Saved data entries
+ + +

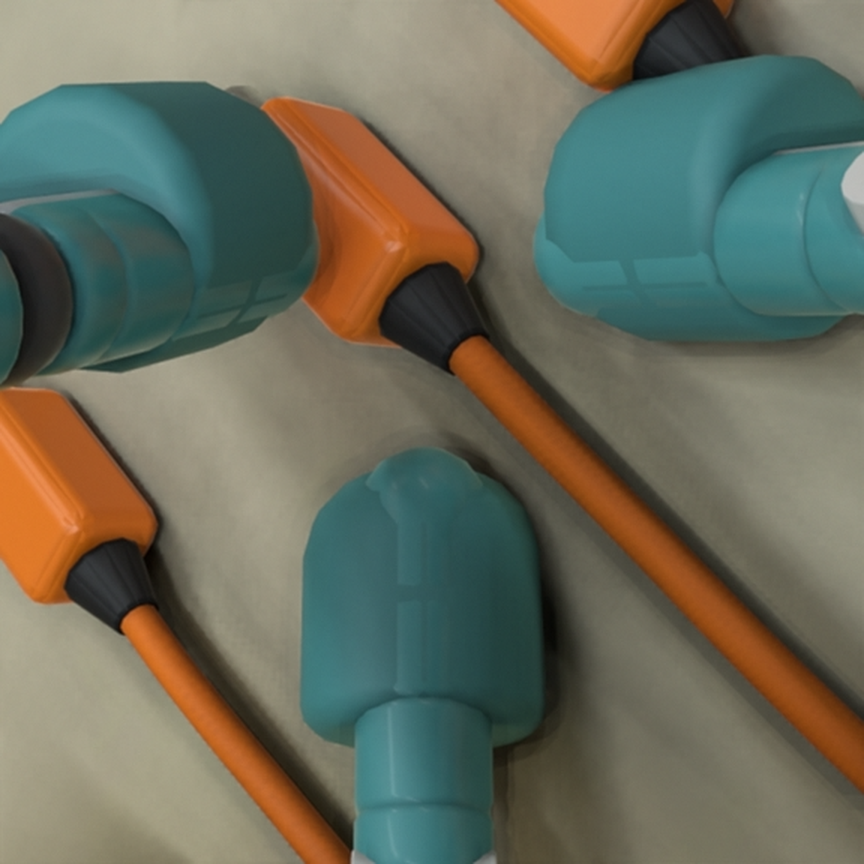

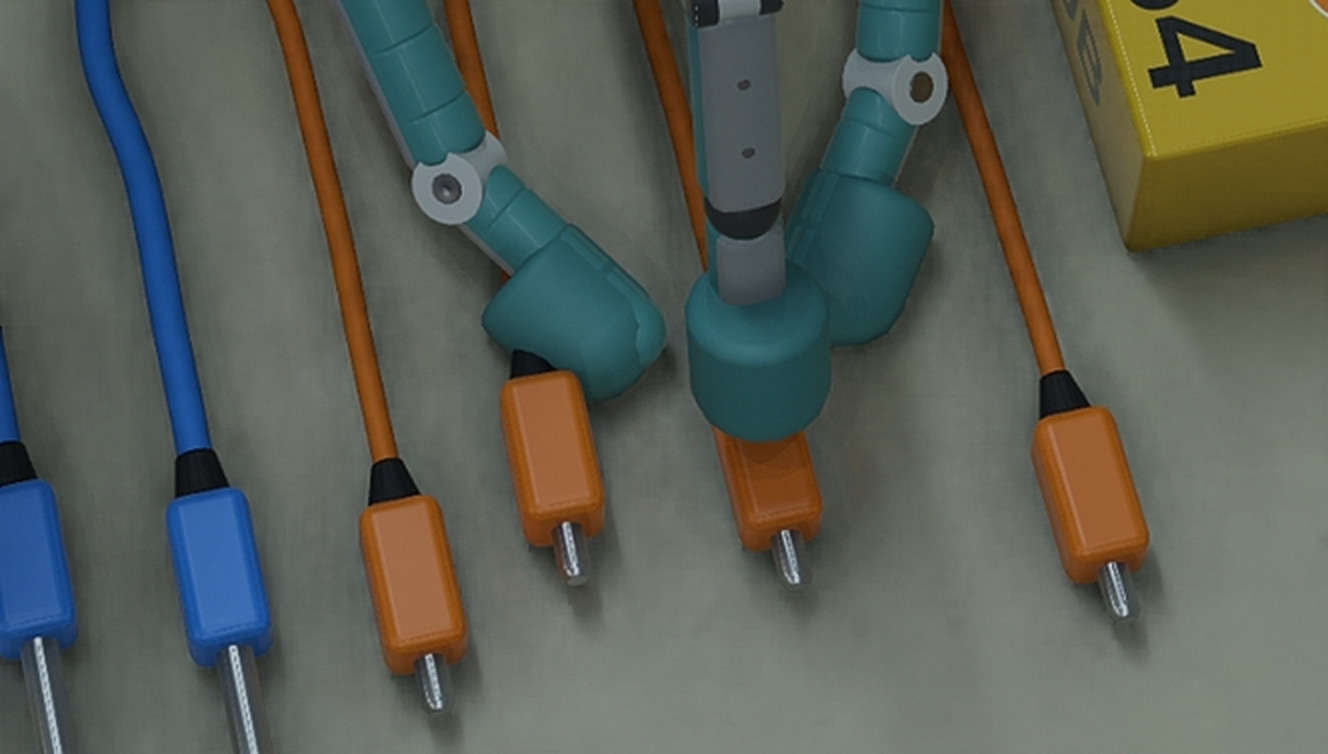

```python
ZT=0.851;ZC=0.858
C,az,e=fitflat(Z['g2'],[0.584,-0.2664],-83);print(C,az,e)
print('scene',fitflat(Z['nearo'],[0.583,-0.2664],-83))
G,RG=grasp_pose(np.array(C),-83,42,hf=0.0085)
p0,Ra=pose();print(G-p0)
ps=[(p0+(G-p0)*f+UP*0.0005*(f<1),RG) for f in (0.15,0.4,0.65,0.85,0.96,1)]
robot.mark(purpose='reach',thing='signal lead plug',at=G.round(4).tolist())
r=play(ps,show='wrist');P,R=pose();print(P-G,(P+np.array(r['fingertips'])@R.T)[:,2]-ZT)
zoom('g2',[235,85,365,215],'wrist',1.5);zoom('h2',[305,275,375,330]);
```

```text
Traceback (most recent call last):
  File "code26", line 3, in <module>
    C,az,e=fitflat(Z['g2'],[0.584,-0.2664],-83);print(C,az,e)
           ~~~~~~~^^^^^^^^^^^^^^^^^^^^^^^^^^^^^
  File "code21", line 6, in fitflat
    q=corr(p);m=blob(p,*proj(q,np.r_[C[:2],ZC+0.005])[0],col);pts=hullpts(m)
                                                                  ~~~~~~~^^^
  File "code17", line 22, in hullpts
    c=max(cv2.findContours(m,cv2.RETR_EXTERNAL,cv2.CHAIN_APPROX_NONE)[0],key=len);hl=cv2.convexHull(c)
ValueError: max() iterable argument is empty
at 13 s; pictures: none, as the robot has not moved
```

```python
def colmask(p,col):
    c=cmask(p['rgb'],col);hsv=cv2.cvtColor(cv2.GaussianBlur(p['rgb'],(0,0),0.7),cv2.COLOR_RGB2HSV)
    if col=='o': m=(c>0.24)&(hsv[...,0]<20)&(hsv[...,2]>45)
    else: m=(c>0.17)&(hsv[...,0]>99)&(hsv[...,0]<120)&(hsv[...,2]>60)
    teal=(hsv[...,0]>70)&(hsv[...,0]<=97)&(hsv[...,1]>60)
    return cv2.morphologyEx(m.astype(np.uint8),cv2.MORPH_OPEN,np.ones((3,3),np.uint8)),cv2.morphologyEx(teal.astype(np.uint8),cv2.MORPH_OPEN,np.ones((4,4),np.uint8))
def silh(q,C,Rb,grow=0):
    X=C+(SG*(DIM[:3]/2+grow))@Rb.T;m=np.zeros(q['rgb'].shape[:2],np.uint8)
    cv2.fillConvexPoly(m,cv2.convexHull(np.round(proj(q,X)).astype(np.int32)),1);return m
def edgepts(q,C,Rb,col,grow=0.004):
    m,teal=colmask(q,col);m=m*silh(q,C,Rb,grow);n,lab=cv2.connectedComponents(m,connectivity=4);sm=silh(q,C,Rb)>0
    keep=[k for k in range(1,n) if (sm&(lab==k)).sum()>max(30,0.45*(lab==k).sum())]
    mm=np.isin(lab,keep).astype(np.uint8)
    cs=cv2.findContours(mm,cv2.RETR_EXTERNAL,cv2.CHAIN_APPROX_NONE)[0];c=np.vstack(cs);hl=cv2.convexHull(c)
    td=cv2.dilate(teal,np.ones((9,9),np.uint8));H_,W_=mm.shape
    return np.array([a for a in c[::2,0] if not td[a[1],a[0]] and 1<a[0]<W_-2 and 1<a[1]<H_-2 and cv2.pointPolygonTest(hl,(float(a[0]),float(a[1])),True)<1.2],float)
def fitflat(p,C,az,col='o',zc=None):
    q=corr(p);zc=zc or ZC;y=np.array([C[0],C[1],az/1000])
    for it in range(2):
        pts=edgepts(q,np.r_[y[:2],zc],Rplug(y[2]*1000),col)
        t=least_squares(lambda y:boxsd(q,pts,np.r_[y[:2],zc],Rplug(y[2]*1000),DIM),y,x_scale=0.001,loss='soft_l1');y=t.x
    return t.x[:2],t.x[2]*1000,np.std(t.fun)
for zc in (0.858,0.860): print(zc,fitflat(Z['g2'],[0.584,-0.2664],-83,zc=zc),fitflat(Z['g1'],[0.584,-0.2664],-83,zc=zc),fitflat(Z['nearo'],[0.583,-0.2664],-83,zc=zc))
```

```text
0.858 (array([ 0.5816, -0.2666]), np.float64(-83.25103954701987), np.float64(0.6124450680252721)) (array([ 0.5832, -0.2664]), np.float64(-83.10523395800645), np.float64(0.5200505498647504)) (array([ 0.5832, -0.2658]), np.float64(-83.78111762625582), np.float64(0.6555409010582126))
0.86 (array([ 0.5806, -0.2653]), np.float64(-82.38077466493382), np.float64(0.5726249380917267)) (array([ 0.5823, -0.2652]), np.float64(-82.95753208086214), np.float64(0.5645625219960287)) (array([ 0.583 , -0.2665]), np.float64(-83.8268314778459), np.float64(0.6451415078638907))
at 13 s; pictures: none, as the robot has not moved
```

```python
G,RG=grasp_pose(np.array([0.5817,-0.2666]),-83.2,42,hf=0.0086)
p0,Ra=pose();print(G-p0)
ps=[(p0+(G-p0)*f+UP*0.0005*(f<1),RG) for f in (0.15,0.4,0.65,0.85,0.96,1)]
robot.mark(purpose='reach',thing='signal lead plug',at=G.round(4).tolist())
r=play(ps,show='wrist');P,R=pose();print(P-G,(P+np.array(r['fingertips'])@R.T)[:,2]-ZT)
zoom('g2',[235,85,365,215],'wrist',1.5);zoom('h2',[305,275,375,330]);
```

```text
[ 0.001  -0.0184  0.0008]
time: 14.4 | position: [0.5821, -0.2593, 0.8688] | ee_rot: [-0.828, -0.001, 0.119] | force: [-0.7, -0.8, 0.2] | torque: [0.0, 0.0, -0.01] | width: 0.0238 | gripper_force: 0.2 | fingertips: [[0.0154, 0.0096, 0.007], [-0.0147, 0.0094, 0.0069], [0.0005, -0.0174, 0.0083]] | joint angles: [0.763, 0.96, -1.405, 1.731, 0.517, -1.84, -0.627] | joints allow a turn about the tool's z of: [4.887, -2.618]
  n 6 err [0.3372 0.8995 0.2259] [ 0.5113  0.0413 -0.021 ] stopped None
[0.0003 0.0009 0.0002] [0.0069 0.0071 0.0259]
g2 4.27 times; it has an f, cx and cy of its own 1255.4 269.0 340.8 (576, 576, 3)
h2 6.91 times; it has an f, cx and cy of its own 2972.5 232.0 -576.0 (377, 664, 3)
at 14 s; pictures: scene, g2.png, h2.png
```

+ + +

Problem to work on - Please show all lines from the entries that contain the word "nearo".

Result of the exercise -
print('scene',fitflat(Z['nearo'],[0.583,-0.2664],-83))
for zc in (0.858,0.860): print(zc,fitflat(Z['g2'],[0.584,-0.2664],-83,zc=zc),fitflat(Z['g1'],[0.584,-0.2664],-83,zc=zc),fitflat(Z['nearo'],[0.583,-0.2664],-83,zc=zc))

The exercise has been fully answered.